The 2013 Federal Budget probably disappointed people who might have been hoping for a change in the slow growth in federal transfers to First Nations or major new initiatives.  There was slow growth or cuts in most expenditures and a lot of tweaking around the edges.  However, this is going to be typical of federal budgets for the next twenty years.  We know this because an aging society means the costs of programs directed to the elderly are gradually but irreversibly crowding out spending in other areas.  The slow erosion of per capita funding to First Nations is similar to what is happening to a lot of so called "discretionary” expenditures.  
 
The math is irreversible.  Older Canadians are retiring.  They are putting pressure on old age security and provincial health care.  This must all be paid for from a workforce that is shrinking in relative terms.  When the number of people receiving government services (retired Canadians) rises faster than the people paying for those services through taxes(working Canadians) then something has to give. In fact, it would be accurate to say
that politics over the next twenty years is going to be very different from politics of twenty years ago.  In those days, it was still, “who gets what?”  Today and in the future, it’s “who is
going to pay for services to retired Canadians?” Or more accurately who is going to pay
for the costs of an aging society.

Answering the question “who is going to pay?” will imply a steady litany of funding cuts or tax increases. There will be serious differences between the political parties about who should bear the burden but regardless of the political party, tough choices will have to be made. The news however, is not all bleak for First Nations.

For the first time, federal and provincial governments are“discovering” First Nation potential.  In a 1999 pre-budget submission we wrote for the AFN we predicted this very outcome.  An aging society is making it more important that each person of working age be employed, and if possible, employed in a good paying job.  And First Nations are the fastest growing component of this labor force.  While there might be some pressure to reduce transfers, there’s more interest now than ever before in initiatives that create business on reserve and put First Nations people to work.  Also significant is the fact that there is a real shift underway in our major trading partners.  There’s strong demand emerging for Canadian resources in the so-called emerging economies. Some may balk at the idea of Canada being only “hewers of wood” but in fact, resource development is a high-tech industry in many respects and it brings high paying jobs and resource royalties and offers a real chance to affect some of the irreversible math that aging will otherwise have on Canada.  A significant number of these jobs are going to be in places where a large portion, or often a majority, of the workers are First Nations.  Any government is going to prefer training First Nations people for these jobs over bringing in foreign workers.  And finally, the government has recognized that in order to take advantage of demand for resources, it needs the support of First Nation governments.  
 
That support is going to be difficult to secure so long as resource development creates far more revenues for the federal and provincial governments in a First Nation’s traditional territory than it does for the First Nation government itself.  In a nutshell that is what is going to change over the next five years.  It can be through revenue sharing, tax collection, or enhanced transfers but the federal and provincial governments are ready to make deals.  
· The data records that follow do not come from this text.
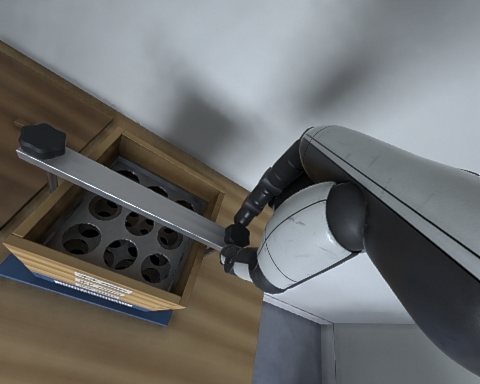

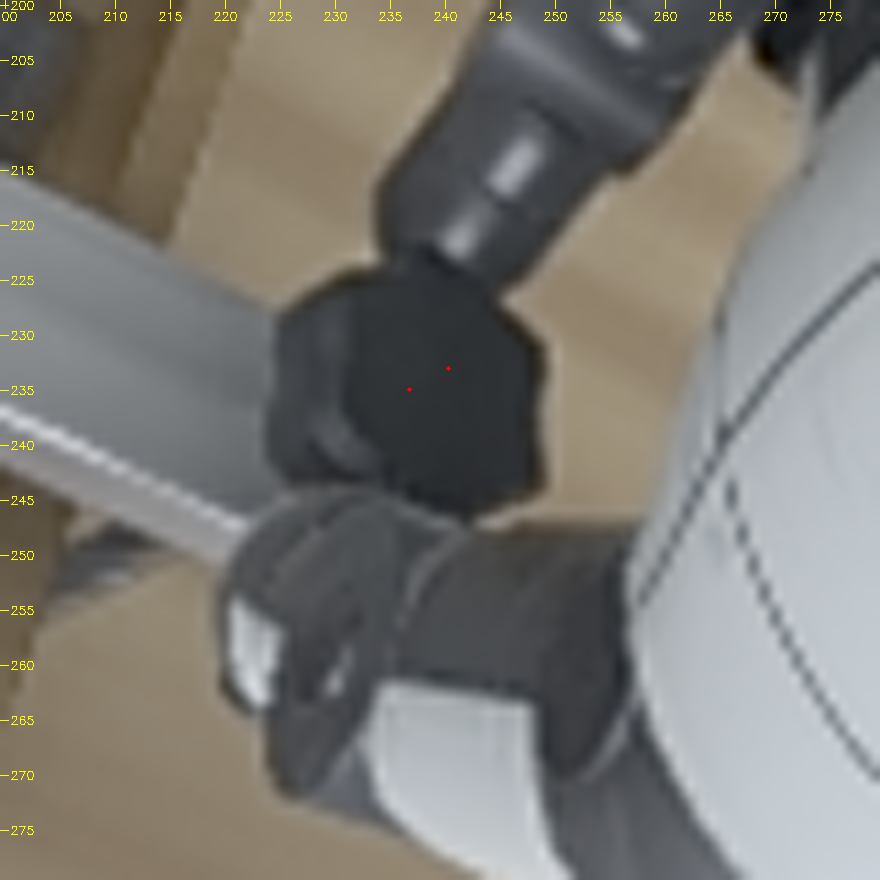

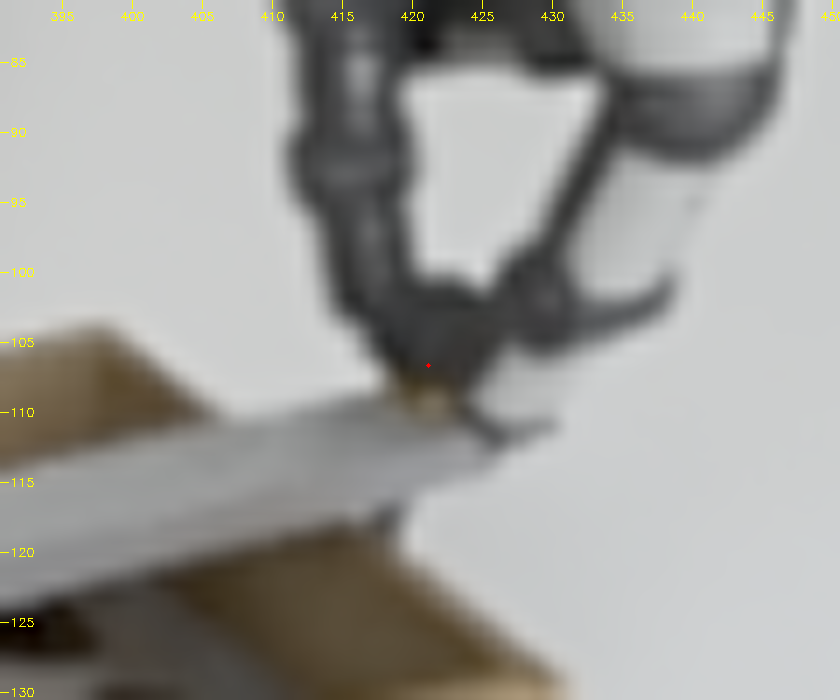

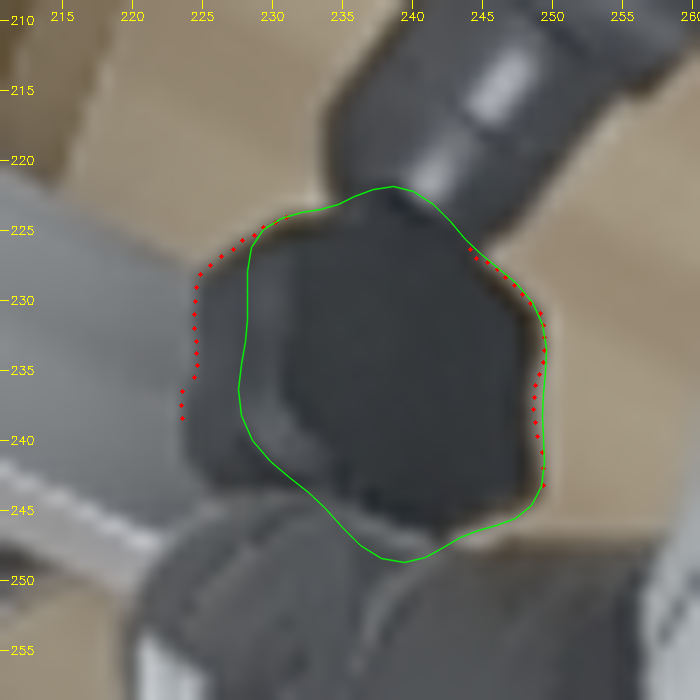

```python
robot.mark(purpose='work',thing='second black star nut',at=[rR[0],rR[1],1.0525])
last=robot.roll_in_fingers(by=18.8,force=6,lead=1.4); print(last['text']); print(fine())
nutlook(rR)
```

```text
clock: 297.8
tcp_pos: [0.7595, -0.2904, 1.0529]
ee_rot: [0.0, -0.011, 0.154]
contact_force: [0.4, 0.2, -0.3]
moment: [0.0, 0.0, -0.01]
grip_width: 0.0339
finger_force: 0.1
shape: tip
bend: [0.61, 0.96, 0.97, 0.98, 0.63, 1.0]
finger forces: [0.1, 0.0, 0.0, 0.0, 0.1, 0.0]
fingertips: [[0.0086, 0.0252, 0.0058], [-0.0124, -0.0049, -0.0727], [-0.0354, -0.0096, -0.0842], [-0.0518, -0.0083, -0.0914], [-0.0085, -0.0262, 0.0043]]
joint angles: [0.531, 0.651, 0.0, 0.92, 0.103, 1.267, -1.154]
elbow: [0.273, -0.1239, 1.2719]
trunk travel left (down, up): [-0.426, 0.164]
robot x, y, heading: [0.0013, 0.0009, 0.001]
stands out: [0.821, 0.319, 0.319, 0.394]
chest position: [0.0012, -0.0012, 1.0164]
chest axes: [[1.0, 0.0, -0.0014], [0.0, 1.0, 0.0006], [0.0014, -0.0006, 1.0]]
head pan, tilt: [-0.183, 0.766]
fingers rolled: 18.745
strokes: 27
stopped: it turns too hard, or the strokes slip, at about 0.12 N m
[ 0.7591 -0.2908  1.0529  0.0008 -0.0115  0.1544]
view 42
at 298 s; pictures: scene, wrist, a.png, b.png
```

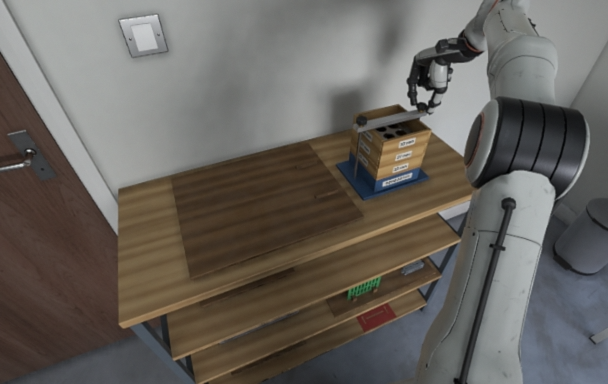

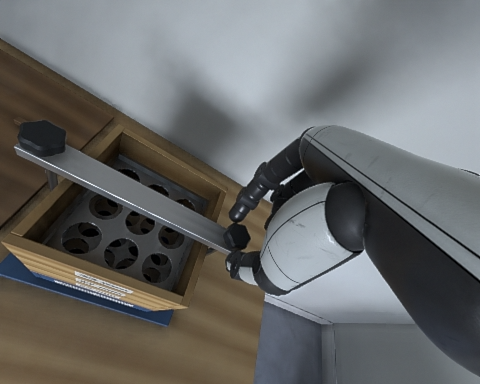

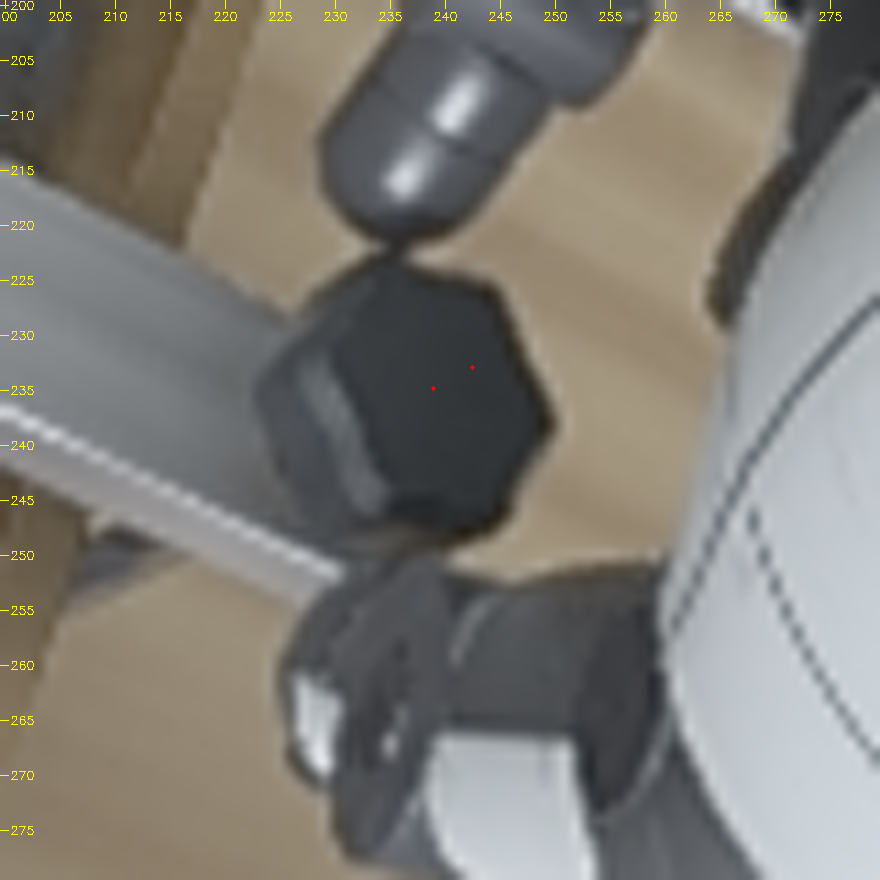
That is not to say that these deals are going to be easy to make.  However, Fiscal Realities Economists can help.  We can start by making you aware of what kind of revenues a resource project will generate beyond royalties that only exist during the operating phase of a development.  We can help you identify how much of these revenues are flowing to First Nation services. We can help you to negotiate an agreement that provides sustainable revenues to raise the standards of First Nation services and improve community infrastructure. Generating independent revenues and building an economy from the resource development opportunities is the real name of the game for First Nation leaders in the coming
generation.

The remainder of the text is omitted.